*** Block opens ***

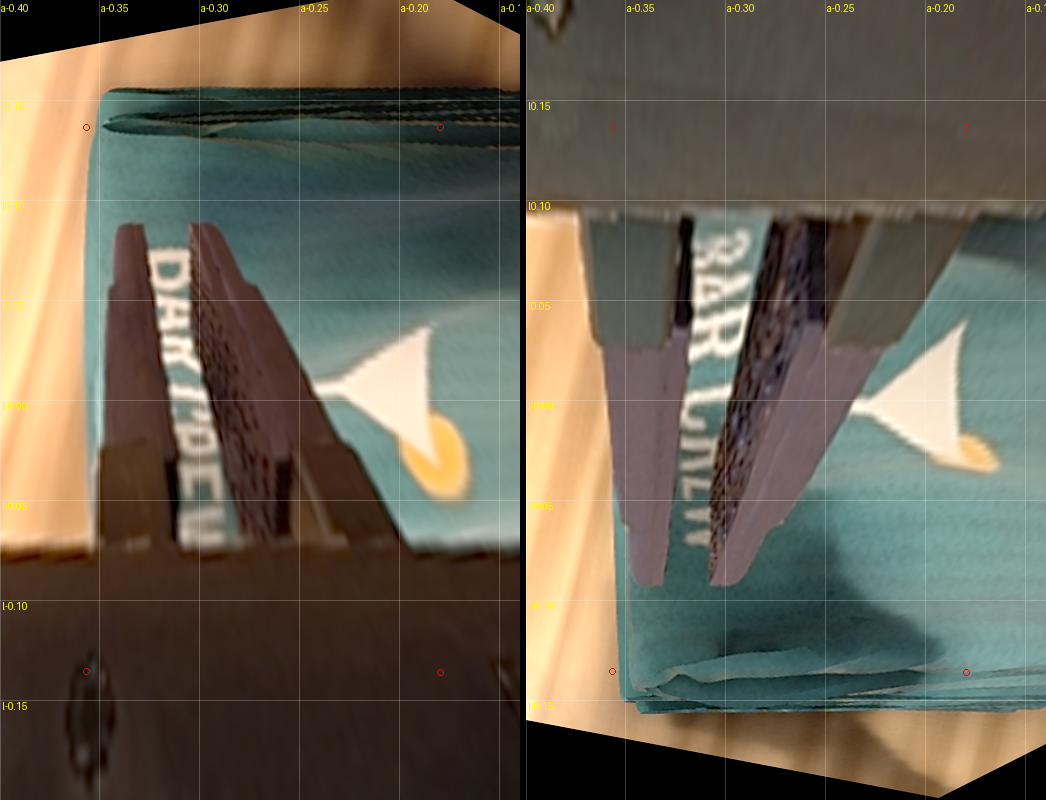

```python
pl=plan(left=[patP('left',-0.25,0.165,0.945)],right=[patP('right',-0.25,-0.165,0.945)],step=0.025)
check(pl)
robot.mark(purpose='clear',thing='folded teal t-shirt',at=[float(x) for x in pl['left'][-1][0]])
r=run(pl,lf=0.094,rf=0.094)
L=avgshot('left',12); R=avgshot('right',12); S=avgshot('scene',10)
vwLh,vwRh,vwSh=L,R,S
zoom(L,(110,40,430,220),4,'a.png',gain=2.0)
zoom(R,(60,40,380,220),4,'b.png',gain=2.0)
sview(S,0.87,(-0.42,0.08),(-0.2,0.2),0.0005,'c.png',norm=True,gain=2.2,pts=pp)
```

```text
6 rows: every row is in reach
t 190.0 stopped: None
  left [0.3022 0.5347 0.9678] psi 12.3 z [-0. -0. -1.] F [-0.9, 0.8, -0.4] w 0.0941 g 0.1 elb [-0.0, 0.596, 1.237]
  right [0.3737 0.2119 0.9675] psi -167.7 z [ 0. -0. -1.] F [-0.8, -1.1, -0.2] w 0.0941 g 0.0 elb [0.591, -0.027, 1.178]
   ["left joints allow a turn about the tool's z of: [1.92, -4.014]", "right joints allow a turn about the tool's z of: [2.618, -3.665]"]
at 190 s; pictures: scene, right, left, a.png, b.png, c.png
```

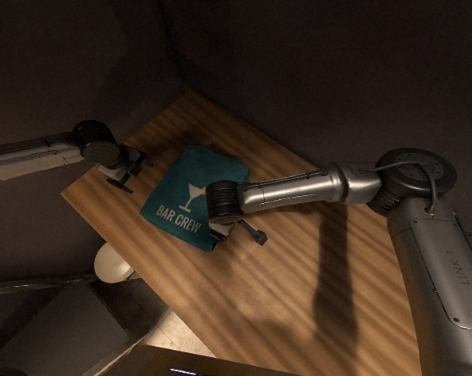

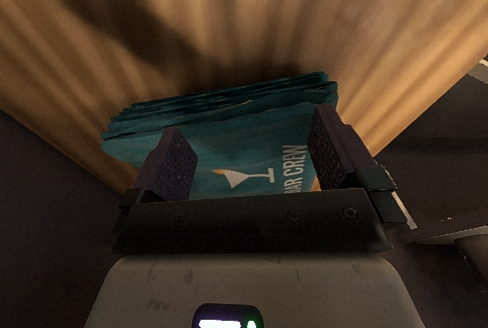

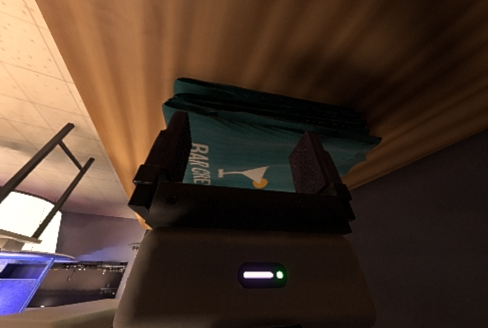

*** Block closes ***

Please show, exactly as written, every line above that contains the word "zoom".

zoom(L,(110,40,430,220),4,'a.png',gain=2.0)
zoom(R,(60,40,380,220),4,'b.png',gain=2.0)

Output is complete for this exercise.